Точного приговора я не помню и не могу привести. Но когда в нем были произнесены ясные слова: «Признаны виновными в преступлении, по закону не наказуемом», отвергались статьи, по которым мы были привлечены, как не подходящие к нам, и выдвигались другие, по которым не полагается даже наказания. И тут же отдалось распоряжение конвою освободить из-под стражи Сергея Булыгина и Сережу Попова, которые не были освобождены до суда и судились из тюрьмы под стражей. Публика сразу ахнула и радостно заволновалась. Послышался плач и даже рыдания; послышались радостные восклицания, и, несмотря на отданное распоряжение расходиться и очистить зал, никто и не думал уходить, все устремлялись к нам с радостными поздравлениями и, плача и радуясь, целовали нас и не выпускали из тесного круга; целовали наших свидетелей и поздравляли и их, целовались друг с другом и некоторые радостно крестились. Было видно, что вместе с нами весь зал был в напряженном положении и теперь почувствовал вдруг, как эта гора свалилась с плеч. И не только за нас, но и за себя, и за ту попранную войною христианскую идею любви и мира, которую суд должен был также пригвоздить ко кресту под флагом измены Родине, но однако не решился и не сделал этого.

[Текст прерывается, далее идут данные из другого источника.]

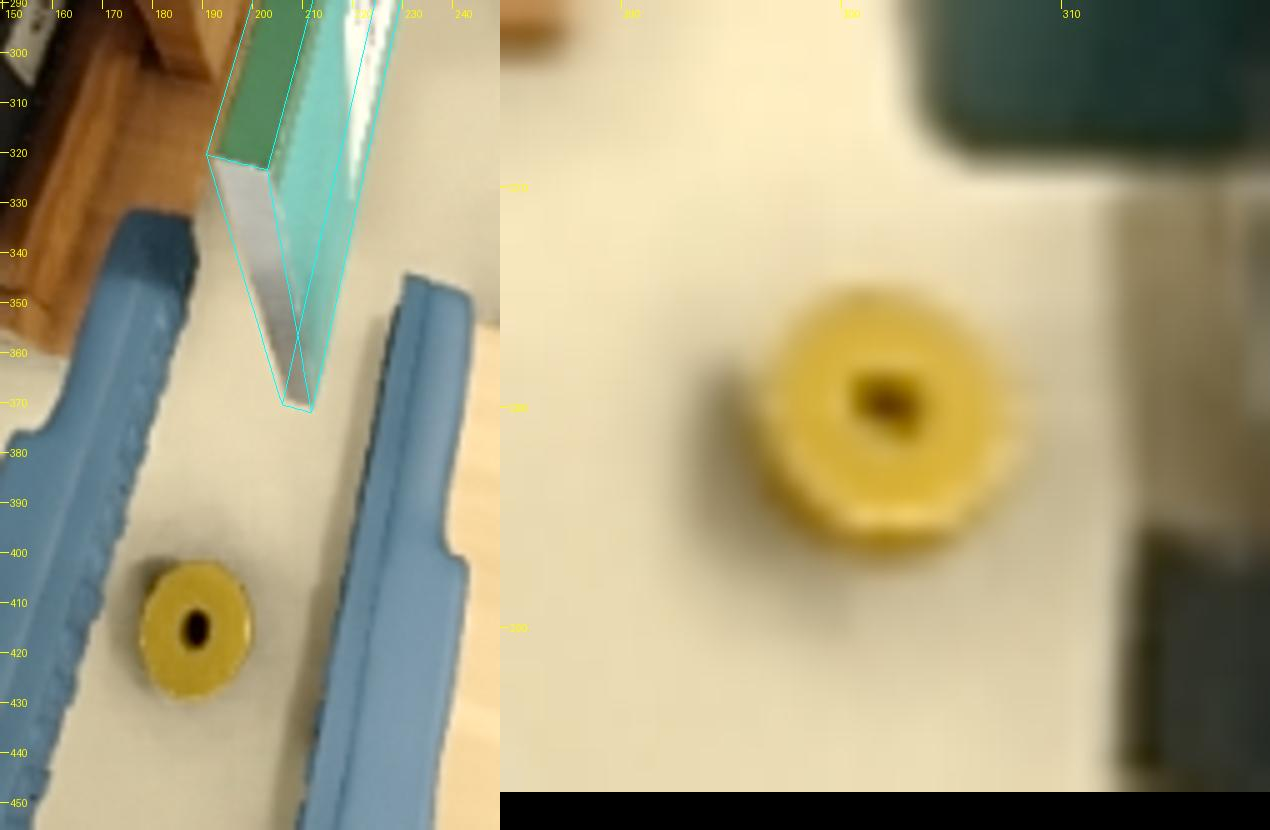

Попробовали еще раз отдать распоряжение об уходе, но никто его не слушал и не выполнял. И даже сами судьи ни уходили и наконец спустились с эстрады и тоже протискались к нам и поздравили, а Абрамович долго ходил по эстраде и смотрел на волнующуюся и торжествующую публику, а затем подошел к краю и громко сказал:
— Хотя до Пасхи еще две недели, но я вижу, что здесь она наступила раньше, все братски лобызаются, — после чего и сам быстро сошел с эстрады и обнял и поцеловал каждого из нас на общую радость торжествующего зала. Поздравили и перецеловали нас и все наши защитники и не отходили от нас. И только не видно было генерала с рыжими усами, наблюдавшего за судом, и прокурора Гутора. Около часу продолжалось это праздничное торжество и ликование, и только после этого стали понемногу расходиться. И хочется верить, что в этот момент каждый из присутствующих переживал здесь в первый раз в своей жизни такую искреннюю и глубокую духовную радость, связанную с его совестью и религиозным чувством. Здесь в первый раз в своей жизни услыхал каждый о великом значении христианского жизнепонимания в его приложении к жизни, и, может быть, только тут и понял его значение и цену; узнал и всю великую неправду общественного и государственного режима, при котором, в нарушение исповедуемой народом религии, миллионы людей приносятся в жертву богу Молоху, при равнодушном попустительстве и одобрении как православного, так равно и инославного духовенства. Конечно, если бы в это время не шла война и суд был не при закрытых дверях, весь этот процесс был бы разнесен газетами по всему миру и послужил бы великой пропагандой для торжества христианства, но, к сожалению, об этом нельзя было писать ни строчки, и так он и прошел только в этих стенах и не мог получить широкой огласки.